At the end, we still got something, but it was only because someone else I didn’t know stood up for me when I couldn’t stand up for myself.
Our attorney located a teacher at his high school who reported multiple situations where Nathan had sexually assaulted other girls. Apparently it was reported, but nothing was done and the teacher was eventually fired by the same principal she reported it to.
Turns out that the principal was somehow related to Nathan Simmons' father, and the teacher was related to Nathan Simmons’ mother. So, when the teacher showed up in the courtroom, there was a major outburst from his mother that caused a chain reaction, and Nathan jumped over the table in an attempt to attack her.
His attorney was able to pull him back before any physical harm was done and claimed he was just trying to stand up for his mother, but it still worked in our favor.
That teacher was brave for walking into the courtroom. She held her chin high and knew she was doing the right thing for a greater good.
If she hadn’t testified against him—against her own family—my attorney said he may have just gotten charged as a minor, claiming it was alcohol induced on both our parts since that was another one of their claims. They brought out every lie possible and made me look horrible to the public to better his own image.
But because of that teacher, because of her bravery, Nathan was charged as an adult and my voice was heard, even though itwasn't my own. Nathan was sentenced, although it was shorter than it should have been, it was still something.
Fifteen years with the possibility of parole in ten.
It’s funny how your view on time changes as you age.
At eighteen, fifteen years was colossal.Fifteen years?That was a lifetime through my naïve eyes at that time, and a part of me almost felt bad he was going to jail for that long.
Now, fifteen years is a blip. And my eyes are wide open to the fact that Nathan will never be right for this world.

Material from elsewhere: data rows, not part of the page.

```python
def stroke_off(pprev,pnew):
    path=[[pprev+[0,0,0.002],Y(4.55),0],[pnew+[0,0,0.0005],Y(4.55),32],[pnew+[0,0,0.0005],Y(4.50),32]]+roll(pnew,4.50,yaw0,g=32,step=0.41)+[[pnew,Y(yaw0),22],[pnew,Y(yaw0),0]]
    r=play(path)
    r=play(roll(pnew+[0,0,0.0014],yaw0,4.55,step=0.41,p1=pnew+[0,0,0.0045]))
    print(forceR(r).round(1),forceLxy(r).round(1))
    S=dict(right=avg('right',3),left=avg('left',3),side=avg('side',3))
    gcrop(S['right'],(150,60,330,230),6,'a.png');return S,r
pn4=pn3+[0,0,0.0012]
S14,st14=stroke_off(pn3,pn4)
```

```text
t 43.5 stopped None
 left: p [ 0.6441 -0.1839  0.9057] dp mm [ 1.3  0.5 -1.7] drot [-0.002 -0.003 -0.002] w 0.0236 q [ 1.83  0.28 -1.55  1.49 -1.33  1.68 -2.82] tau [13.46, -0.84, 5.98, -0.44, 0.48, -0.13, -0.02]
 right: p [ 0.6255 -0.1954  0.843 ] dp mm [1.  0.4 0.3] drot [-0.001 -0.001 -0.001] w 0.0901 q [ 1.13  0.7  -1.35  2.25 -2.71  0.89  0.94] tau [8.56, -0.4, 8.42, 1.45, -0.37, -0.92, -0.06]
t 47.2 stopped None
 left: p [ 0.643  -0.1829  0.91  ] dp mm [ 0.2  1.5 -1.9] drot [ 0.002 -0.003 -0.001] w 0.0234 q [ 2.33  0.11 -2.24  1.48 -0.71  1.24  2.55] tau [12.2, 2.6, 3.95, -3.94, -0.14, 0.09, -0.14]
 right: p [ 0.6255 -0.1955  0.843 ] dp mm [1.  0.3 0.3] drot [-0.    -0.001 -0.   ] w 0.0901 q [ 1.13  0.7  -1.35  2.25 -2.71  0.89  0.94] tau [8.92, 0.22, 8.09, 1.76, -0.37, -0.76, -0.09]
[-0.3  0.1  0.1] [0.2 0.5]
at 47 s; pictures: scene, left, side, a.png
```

Holding my chin high as I take a deep breath, I allow the air to expel out through my partially parted lips, feeling lighter than I’ve felt in my entire life.
“Are you ready?” Rocco asks. He stands calm beside me in jeans and a t-shirt, making him look like any other bystander. But his shoulders are tight, his stance is stiff, and his hands that are folded over each other in front of his body gives his identity away like it’s written on a damn billboard.

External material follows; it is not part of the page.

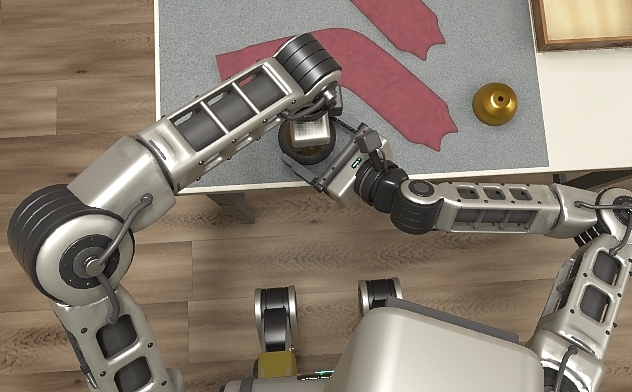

Although it’s not the same man who’s brought me the comfort and security I need, I know Seamus is doing what he needs to do, not only for me, but for himself.
Plus, I’ve realized Rocco is even more fun to banter with because he’s even more rigid than Seamus, if that’s even possible.
“Yes, I’m ready, but are you, Tin Man?” I ask as my eyebrows lift to question his dense body language. “Relax.”
He looks down, confused, then looks back up to me, still just as confused.